Since their first Pride party in 2021, the events have garnered about 100 people, Gage said. The celebrations bring the community together in a special way, Scudera said.

“I want my kid to see that this is a welcoming community and that, ‘Oh, there’s our neighbor who’s also here, either as an ally or as a queer person. Maybe we didn’t know, but now we all know,’” she said. “Everybody’s out.”
Temple Beth Shalom held a Pride Shabbat, during which they read poetry and prose to elevate the LGBTQ community that is “tightly woven” in the broader synagogue community, Rabbi Perlman said. In conversations with LGBTQ people, Perlman said many feel vulnerable and under attack.
“When someone is in need, we embrace them, we hold them, we strengthen them, we let them know that they are seen and heard,” he said, “and hopefully that they will find strength through the shared relationship that we hold and that we honor.”
Incidents of hate crimes based on gender identity and sexual orientation are on the rise, according to data from the FBI. Crimes against sexual orientation made up almost 19% of all reported crimes, behind race and religion, in 2023. Legislative action labeled as anti-LGBTQ, as well as new federal gender policies, have perhaps shifted the tone of Pride Month.
Those governmental policies coincide with change in United Methodist churches, which voted decisively last year to allow LGBTQ people to be ordained. The change, debated within the religion for decades, caused a sizable percentage of churches to disaffiliate.
Carter Memorial in Needham, however, has stayed. Rev. Sandra Bonnette-Kim said it reflects the church’s updated mission: “Carter Memorial UMC is a multi-generational spirit-led Christian community where all are accepted and nurtured.”
UMC congregations can commit to becoming a “reconciling congregation,” acknowledging that they welcome diverse parishioners, but Needham decided not to, given that governing rules around Methodist churches have relaxed in recent years.

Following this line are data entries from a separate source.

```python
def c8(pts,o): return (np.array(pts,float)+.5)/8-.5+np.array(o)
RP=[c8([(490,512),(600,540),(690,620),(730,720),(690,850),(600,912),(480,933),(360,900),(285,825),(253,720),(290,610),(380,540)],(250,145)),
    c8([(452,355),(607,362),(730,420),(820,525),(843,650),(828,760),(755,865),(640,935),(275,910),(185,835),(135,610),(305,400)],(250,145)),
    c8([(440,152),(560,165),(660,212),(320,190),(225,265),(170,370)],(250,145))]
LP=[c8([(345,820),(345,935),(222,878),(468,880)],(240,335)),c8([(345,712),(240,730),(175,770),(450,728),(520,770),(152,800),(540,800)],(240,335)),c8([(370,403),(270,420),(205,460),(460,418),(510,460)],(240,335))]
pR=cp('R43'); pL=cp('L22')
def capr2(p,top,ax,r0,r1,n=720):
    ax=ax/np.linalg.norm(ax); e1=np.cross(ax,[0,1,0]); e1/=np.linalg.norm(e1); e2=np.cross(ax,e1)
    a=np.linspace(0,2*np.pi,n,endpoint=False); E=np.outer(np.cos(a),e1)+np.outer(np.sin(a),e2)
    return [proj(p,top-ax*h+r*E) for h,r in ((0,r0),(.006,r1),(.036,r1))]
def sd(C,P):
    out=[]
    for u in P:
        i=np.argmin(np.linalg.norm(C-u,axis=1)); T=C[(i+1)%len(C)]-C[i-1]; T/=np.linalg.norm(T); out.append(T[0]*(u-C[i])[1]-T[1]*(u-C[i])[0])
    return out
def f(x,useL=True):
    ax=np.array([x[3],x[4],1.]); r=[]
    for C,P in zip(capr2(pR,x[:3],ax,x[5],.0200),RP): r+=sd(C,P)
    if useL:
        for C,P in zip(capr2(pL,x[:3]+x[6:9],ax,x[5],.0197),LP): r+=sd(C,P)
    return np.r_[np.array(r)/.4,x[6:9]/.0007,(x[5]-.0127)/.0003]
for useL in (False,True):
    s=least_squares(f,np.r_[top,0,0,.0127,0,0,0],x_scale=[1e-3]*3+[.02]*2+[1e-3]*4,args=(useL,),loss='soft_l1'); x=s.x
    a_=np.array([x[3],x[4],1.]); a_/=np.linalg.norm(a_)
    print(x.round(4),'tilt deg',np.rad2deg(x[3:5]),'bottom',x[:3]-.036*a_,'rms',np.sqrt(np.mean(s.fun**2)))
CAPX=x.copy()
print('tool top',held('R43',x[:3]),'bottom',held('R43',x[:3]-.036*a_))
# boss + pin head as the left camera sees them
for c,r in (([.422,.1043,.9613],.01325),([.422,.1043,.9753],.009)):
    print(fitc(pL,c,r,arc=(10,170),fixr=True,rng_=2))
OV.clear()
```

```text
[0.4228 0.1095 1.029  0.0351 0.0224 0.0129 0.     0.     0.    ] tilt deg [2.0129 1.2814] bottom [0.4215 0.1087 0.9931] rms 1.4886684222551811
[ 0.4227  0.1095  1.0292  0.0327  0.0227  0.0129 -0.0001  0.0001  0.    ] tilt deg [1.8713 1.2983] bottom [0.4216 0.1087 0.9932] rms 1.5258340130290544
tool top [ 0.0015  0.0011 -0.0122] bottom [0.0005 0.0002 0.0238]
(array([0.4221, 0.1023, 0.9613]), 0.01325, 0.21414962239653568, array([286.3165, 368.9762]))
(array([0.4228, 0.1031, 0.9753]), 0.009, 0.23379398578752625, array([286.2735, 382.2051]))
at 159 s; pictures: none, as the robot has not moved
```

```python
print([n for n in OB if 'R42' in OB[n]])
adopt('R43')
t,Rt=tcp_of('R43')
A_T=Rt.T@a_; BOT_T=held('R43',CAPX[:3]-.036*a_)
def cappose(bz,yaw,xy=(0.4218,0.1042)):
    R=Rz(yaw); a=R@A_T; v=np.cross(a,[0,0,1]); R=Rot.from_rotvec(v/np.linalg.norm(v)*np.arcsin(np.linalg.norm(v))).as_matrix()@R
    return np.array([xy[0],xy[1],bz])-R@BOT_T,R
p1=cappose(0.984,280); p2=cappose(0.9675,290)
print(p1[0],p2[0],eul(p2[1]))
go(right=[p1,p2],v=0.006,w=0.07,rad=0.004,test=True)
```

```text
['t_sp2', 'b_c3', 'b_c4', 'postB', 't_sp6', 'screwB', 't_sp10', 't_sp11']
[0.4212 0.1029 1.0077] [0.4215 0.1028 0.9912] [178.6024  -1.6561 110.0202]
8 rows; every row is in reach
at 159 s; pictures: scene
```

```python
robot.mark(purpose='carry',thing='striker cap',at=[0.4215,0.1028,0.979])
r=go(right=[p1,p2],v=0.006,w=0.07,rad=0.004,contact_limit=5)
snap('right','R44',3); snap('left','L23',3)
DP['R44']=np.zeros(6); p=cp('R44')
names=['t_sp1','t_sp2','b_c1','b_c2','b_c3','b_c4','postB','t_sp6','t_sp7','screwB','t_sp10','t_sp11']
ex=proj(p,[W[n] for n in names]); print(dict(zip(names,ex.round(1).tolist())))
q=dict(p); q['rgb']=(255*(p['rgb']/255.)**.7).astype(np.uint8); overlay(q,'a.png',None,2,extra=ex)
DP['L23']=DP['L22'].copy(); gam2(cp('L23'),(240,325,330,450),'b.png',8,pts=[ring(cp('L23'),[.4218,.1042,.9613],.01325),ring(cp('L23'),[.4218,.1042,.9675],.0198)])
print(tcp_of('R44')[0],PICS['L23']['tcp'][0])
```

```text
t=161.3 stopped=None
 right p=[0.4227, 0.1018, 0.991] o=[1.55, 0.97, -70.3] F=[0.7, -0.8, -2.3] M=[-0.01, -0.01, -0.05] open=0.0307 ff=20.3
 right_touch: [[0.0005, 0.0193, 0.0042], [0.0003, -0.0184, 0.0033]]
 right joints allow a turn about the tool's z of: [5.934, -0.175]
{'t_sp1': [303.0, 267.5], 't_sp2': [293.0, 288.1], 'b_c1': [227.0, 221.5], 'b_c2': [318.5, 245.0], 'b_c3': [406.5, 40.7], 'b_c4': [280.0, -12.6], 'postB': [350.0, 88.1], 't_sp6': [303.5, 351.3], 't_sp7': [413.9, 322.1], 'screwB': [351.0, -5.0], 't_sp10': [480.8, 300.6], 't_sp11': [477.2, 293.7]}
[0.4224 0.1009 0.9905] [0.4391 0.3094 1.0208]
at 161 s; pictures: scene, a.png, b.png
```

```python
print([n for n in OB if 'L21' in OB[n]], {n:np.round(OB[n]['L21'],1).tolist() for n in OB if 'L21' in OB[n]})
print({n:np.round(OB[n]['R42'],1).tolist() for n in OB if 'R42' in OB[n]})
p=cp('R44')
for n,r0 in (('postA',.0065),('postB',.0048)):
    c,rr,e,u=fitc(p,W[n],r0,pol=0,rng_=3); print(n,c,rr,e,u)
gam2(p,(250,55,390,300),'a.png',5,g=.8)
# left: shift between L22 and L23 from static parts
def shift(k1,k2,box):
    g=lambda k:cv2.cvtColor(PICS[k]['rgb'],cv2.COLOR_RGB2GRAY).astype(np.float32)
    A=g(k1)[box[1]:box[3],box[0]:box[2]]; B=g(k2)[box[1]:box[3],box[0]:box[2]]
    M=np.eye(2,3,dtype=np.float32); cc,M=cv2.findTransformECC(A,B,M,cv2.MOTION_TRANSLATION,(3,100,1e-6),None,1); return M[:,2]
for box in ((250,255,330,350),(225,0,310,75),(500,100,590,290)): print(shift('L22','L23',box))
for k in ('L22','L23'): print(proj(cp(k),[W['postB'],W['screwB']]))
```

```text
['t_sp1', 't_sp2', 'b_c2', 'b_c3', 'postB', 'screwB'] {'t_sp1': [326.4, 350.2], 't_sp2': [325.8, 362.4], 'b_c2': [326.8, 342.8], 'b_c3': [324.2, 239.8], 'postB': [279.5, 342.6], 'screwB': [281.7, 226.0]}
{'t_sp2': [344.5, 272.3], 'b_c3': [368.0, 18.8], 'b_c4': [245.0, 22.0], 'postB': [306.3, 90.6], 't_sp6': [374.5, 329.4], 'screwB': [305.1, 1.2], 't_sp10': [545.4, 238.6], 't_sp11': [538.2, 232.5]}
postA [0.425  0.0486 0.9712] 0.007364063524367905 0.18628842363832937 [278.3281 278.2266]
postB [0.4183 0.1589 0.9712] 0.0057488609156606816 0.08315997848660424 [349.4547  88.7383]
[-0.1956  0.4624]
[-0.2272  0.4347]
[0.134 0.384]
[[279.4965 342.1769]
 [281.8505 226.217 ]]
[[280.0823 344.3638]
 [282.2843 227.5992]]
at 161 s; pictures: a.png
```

“Because this congregation has always been open, and we have trans people and trans youth in our church, that never had been an issue in this church,” said Bonnette-Kim, who co-chairs Needham Interfaith Clergy Association. “I think that’s one of the reasons I’m not hearing as much and feel the need as much, because they have always been very open and accepting, at least with the LGBTQ issue.”
At First Parish, Scudera and others are focusing on non-spiritual advocacy and support, including name-change clinics, where transgender and gender queer people receive help filing paperwork to legally change their name on government documents. The Massachusetts Transgender Political Coalition hosted those clinics.
Finn Gardiner, advocacy and organizing manager at the MTPC, spoke about the importance in providing space, particularly for trans people. The MTPC’s newly formed interfaith network is “working to ensure that trans people have a place to worship” and are able to “connect with a higher power,” Gardiner said.
“I think that being in an affirming religious environment helps people become who they are,” Gardiner said. “It helps their mental health. Being spiritually connected has a lot of mental health benefits.”
About 42% of LGBTQ people in Massachusetts are religious, according to a 2020 report by the Williams Institute at the UCLA School of Law.
Pride Month encompasses just 30 days, but for Perlman, those values must extend beyond June. At TBS, that means honoring parishioners for 365 days each year.
“For us, the LGBTQ+ community is an integral part of the broader Temple Beth Shalom community and our collective societal community, and so that’s just super important,” Perlman said. “So, it cannot only be a month. It needs to be a way of walking in this world and living in this world.”
Pride is an expression of joy, which Gage said comes, this year, at a pivotal time.
“It is political in that joy is political, when people are trying to keep you down and demean you and degrade you and write you off, then claiming your joy is political,” Gage said, “but it’s also just beautiful and lovely, and that’s what I’ve experienced.”